Tetteh Giles, Efremov Velizar, Forkert Nils D, Schneider Matthias, Kirschke Jan, Weber Bruno, Zimmer Claus, Piraud Marie, Menze Björn H
Department of Computer Science, TU München, München, Germany.
Institute of Pharmacology and Toxicology, University of Zurich, Zurich, Switzerland.
Front Neurosci. 2020 Dec 8;14:592352. doi: 10.3389/fnins.2020.592352. eCollection 2020.

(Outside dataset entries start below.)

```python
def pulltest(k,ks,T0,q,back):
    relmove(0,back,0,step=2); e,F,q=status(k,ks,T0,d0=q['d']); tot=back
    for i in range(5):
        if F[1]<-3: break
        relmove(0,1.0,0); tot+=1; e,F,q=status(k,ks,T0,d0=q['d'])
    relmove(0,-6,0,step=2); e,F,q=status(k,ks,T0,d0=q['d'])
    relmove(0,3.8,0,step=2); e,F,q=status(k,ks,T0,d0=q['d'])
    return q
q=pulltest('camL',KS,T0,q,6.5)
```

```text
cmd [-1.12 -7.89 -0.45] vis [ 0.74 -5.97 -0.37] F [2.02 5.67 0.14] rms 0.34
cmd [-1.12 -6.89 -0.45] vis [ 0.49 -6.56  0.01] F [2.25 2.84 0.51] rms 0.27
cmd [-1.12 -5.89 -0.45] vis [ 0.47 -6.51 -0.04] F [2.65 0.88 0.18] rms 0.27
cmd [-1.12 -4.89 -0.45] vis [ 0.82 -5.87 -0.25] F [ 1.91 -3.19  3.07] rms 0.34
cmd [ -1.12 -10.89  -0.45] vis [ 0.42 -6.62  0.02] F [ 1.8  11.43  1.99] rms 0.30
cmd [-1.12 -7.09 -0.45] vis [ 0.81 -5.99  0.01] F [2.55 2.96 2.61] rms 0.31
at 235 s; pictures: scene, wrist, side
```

We present DeepVesselNet, an architecture tailored to the challenges faced when extracting vessel trees and networks and corresponding features in 3-D angiographic volumes using deep learning. We discuss the problems of low execution speed and high memory requirements associated with full 3-D networks, high-class imbalance arising from the low percentage (<3%) of vessel voxels, and unavailability of accurately annotated 3-D training data-and offer solutions as the building blocks of DeepVesselNet. First, we formulate 2-D orthogonal cross-hair filters which make use of 3-D context information at a reduced computational burden. Second, we introduce a class balancing cross-entropy loss function with false-positive rate correction to handle the high-class imbalance and high false positive rate problems associated with existing loss functions. Finally, we generate a synthetic dataset using a computational angiogenesis model capable of simulating vascular tree growth under physiological constraints on local network structure and topology and use these data for transfer learning. We demonstrate the performance on a range of angiographic volumes at different spatial scales including clinical MRA data of the human brain, as well as CTA microscopy scans of the rat brain. Our results show that cross-hair filters achieve over 23% improvement in speed, lower memory footprint, lower network complexity which prevents overfitting and comparable accuracy that does not differ from full 3-D filters. Our class balancing metric is crucial for training the network, and transfer learning with synthetic data is an efficient, robust, and very generalizable approach leading to a network that excels in a variety of angiography segmentation tasks. We observe that sub-sampling and max pooling layers may lead to a drop in performance in tasks that involve voxel-sized structures. To this end, the DeepVesselNet architecture does not use any form of sub-sampling layer and works well for vessel segmentation, centerline prediction, and bifurcation detection. We make our synthetic training data publicly available, fostering future research, and serving as one of the first public datasets for brain vessel tree segmentation and analysis.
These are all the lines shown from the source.